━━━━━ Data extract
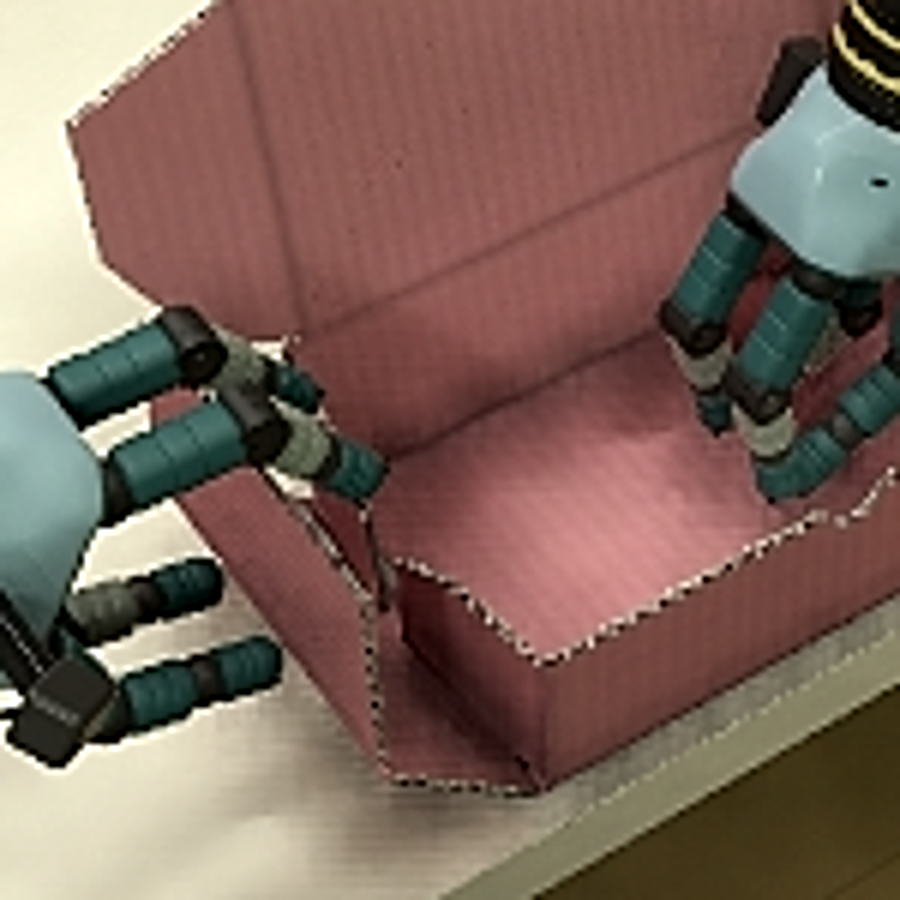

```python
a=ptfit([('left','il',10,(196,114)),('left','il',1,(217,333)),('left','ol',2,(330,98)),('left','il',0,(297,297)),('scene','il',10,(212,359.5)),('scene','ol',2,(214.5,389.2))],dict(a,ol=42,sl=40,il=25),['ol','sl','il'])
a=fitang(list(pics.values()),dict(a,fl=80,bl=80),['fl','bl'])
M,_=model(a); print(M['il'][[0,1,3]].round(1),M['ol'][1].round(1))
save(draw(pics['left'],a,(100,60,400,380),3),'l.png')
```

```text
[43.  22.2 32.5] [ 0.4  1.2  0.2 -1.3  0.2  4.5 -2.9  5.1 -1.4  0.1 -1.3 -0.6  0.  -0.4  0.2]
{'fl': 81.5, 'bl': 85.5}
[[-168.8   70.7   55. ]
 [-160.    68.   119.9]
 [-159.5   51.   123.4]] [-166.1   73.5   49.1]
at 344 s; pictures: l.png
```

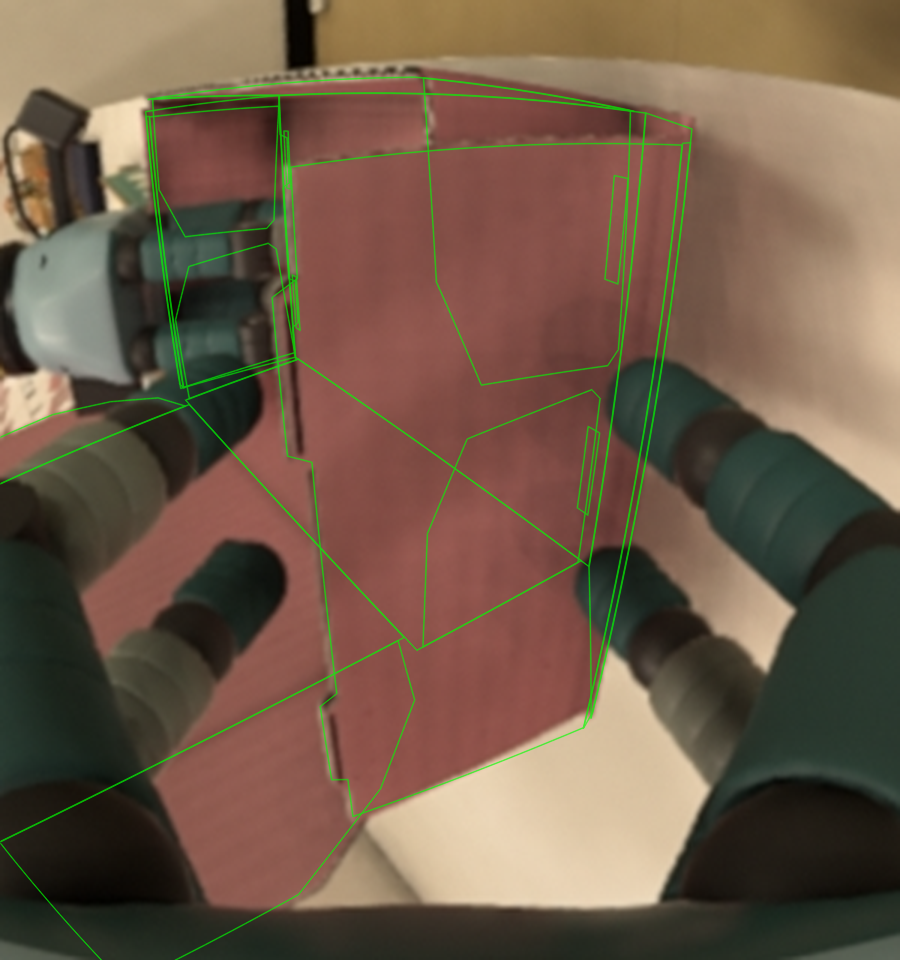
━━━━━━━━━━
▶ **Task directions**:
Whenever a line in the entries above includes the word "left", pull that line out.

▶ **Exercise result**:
a=ptfit([('left','il',10,(196,114)),('left','il',1,(217,333)),('left','ol',2,(330,98)),('left','il',0,(297,297)),('scene','il',10,(212,359.5)),('scene','ol',2,(214.5,389.2))],dict(a,ol=42,sl=40,il=25),['ol','sl','il'])
save(draw(pics['left'],a,(100,60,400,380),3),'l.png')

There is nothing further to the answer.